Sa voix me ramena vers lui et je rompais sa prise sur mon poignet, allant jusqu'à m'éloigner de quelques pas. Secouant la tête de droite à gauche, je finis par m'asseoir de nouveau sur son lit. Choqué par mon propre comportement. J'étais devenue une autre. Je ne voyais pas d'autre explication. Comment pouvais-je avoir envie de sexe? C'était contre ma nature, Kylian avait raison. Enfin, Loukas. Avait-il autant changé que moi? Depuis tout ce temps, avait-il lui aussi des comportements que je ne reconnaîtrais pas ? Immobile, je me revoyais subir les assauts d'Andreas et les sous-entendus de Nikolaas. Les mains baladeuses d'hommes politiques et les murmures se voulant coquins… Alors, que rien ne pouvait me rendre désireuse. J'avais toujours été un extraterrestre face à ce sujet. Pour moi, il n'y avait rien d'intéressant avec les corps de qui que ce soit. Ni homme, ni femme. Les temps avaient changé, mais j'étais restée de marbre face à la sexualité. Alors, pourquoi m'étais ainsi collé contre ky… Loukas? J'étais malade, encore sous l'effet d'un quelconque poison du gouvernement? Leurs testes avaient finalement porté fruit? Je ne pouvais pas le croire… Juste, ne pas le croire.

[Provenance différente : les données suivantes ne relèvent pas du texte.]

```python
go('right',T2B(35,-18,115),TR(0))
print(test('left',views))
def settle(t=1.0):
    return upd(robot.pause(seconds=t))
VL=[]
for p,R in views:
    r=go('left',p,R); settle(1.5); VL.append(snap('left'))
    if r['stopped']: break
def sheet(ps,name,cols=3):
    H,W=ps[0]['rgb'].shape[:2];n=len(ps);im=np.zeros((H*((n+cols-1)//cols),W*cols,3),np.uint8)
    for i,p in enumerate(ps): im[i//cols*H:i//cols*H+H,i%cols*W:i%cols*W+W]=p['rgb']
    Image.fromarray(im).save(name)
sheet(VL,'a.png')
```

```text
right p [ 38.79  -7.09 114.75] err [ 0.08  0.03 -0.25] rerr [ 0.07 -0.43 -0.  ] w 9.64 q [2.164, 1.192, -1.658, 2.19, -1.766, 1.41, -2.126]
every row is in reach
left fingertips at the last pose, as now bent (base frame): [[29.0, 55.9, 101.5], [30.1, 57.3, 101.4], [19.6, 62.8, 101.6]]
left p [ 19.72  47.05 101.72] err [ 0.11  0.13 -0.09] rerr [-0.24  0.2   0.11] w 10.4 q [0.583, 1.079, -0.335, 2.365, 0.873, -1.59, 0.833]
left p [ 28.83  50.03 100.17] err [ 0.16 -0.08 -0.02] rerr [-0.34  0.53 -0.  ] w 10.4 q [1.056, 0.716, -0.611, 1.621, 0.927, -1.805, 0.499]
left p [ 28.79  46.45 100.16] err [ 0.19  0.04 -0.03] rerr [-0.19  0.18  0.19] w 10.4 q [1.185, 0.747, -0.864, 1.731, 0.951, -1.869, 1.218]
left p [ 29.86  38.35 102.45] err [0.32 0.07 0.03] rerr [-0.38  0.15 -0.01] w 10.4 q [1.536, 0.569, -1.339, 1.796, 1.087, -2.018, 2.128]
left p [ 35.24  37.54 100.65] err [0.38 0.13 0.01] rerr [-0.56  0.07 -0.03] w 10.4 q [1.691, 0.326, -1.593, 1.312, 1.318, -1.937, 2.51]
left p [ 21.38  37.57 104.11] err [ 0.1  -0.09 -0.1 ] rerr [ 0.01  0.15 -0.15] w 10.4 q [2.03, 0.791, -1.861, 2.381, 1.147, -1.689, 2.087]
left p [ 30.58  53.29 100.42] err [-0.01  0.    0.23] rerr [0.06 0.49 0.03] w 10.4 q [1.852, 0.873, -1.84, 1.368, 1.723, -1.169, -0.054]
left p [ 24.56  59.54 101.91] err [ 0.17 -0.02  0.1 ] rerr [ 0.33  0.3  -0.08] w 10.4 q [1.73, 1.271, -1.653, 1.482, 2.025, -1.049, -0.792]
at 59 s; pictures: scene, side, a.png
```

Un visage plus jeune et plus âgé à la fois s’imposa à moi. Celui de Kyran, de ce gamin que j’avais rencontré et de l’adolescent qui avait peuplé mes journées et mes souvenirs de jeunesses. Avant de savoir notre parenté, avant de même m’en douter. Si j’avais été différente, aurais-je réagi comme je le faisais avec Kylian? Cette question me semblait légitime, maintenant que j’y réfléchissais. Plus légitime encore, lorsque je repensais au vide qu’il avait laissé dans ma vie. Étais-je celle qui passait à côté de tout en ne ressentant rien? Même cette chose qu’on appelait la douleur et qui semblait si déplaisante… Cette même chose que je semblais ressentir de plus en plus, valait-elle la peine d’être ressenti?

Me secouant de nouveau la tête, je relevais les yeux pour mieux observer l'homme que j'avais si ouvertement provoquer. Sa carrure, ses yeux… Ses bras… Tout. Mon cœur s'accéléra de nouveau et je sentis une rougeur s'insinuer sur mes joues. Pourtant, je n'étais pas gênée, pas même par ma propre nudité. Pourquoi lui avais-je offert de me prendre ainsi? Pour obtenir une tendresse? Comme les quelques-fois dans le passé ou je me sentais si désespéré? Non, ce n'était pas du tout la même chose. J'avais la ferme intuition que je ne subirais pas cet échange de la même façon. C'était voulu pour une fois. Je désirais qu'il s'occupe de moi, qu'il me caresse, qu'il soit mien quelques heures. Il me restait simplement à comprendre pourquoi lui. Après tout, je lui en voulais toujours autant qu'au cimetière. Enfin, différemment peut-être. J'étais quand même venue à lui de mon plein gré. Lui, Kylian. Un nom que je n'étais, définitivement, pas prête à me sortir de la tête.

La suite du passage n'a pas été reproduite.